The Baby Boomer generation was largely responsible for driving these changes and we are now approaching the time when this generation will find themselves in the beige offices of funeral directors. If history is anything to go by, we can expect to see some profound changes on a social level.
Weddings are increasingly bespoke events as we disregard antiquated traditions to suit our own needs. It’s arguable that funerals are heading the same way. Likewise, home births are increasingly common as mothers prefer to be within the familiar space of their living quarters while going through the life-changing experience. In this vein, people should have the option to care for their loved ones at home during and following death in a space that is comfortable and personalised to the individual.
If you have the capacity and the resources, there is no reason that the deceased must be immediately taken out of the care of the family following their death. To care for them at home seems like a logical continuation of a life-time together.
It was about three weeks after my mother’s funeral when an email appeared in my inbox. It was rare to receive correspondence from my Aunt, who lives permanently in France.
“I just had a thought and I think you should follow up on this,” it began.
I grew up in a single-mother home, my father leaving earlier than I can manage to remember. He is only tangentially involved in my life, with a dinner every two or so years at the local RSL. There was once a time where his was presence was heightened: I was eight years old and he suffered a life-threatening Brain Aneurysm. He has been tended to by full-time carers ever since and his health is in constant flux.
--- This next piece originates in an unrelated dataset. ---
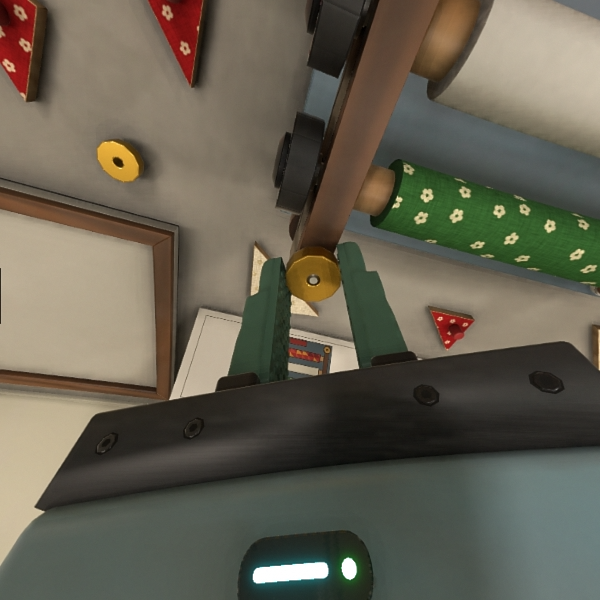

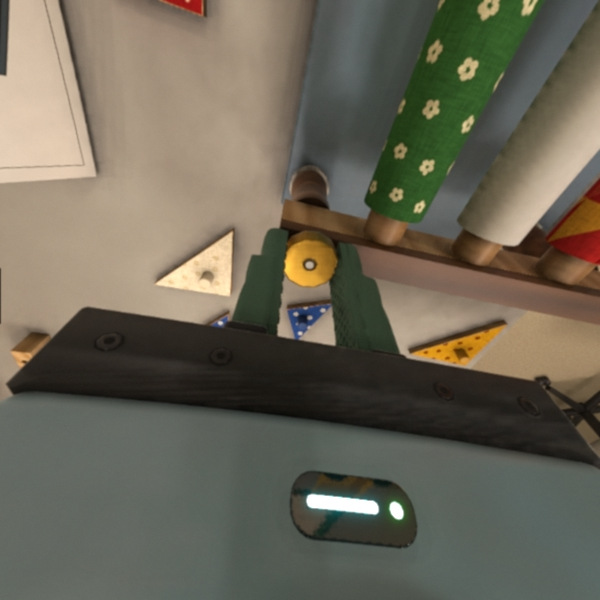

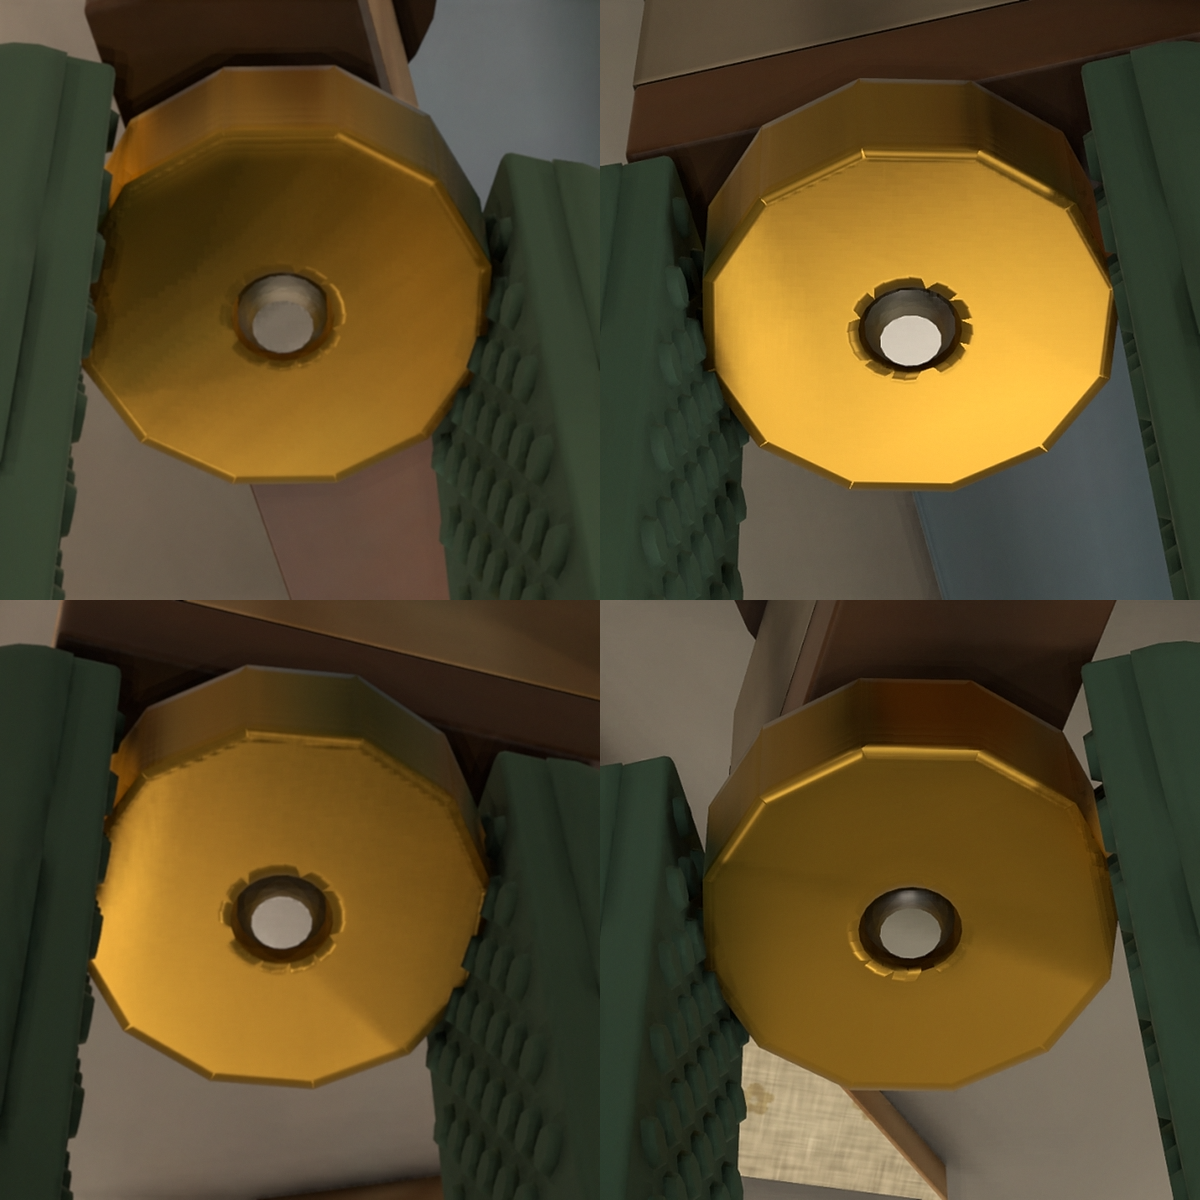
“You should check if he has a funeral plan in place. Because you know, if he passes away, you’ll be up for the funeral costs again,” the email reads.
The thought that I could end up financially responsible for someone that was the equivalent of a second-cousin in terms of their impact on my life stopped me in my tracks.
Even if, using my new found knowledge I made the call to forgo a funeral, I would still be financially implicated in the disposal of his body. And to send my father into the afterlife without so much as a wave or an acknowledgement seems wrong, even if we are talking about an almost stranger. I mean, I once had a funeral for a goldfish.
While companies like Tender Funerals are attempting to transform the commercial approach to the industry, they are still very much in the minority. And for a lot of Australians, still unaffordable.
And so the prospect of another loan sits waiting in the future. I can only hope to have the last one paid off by then.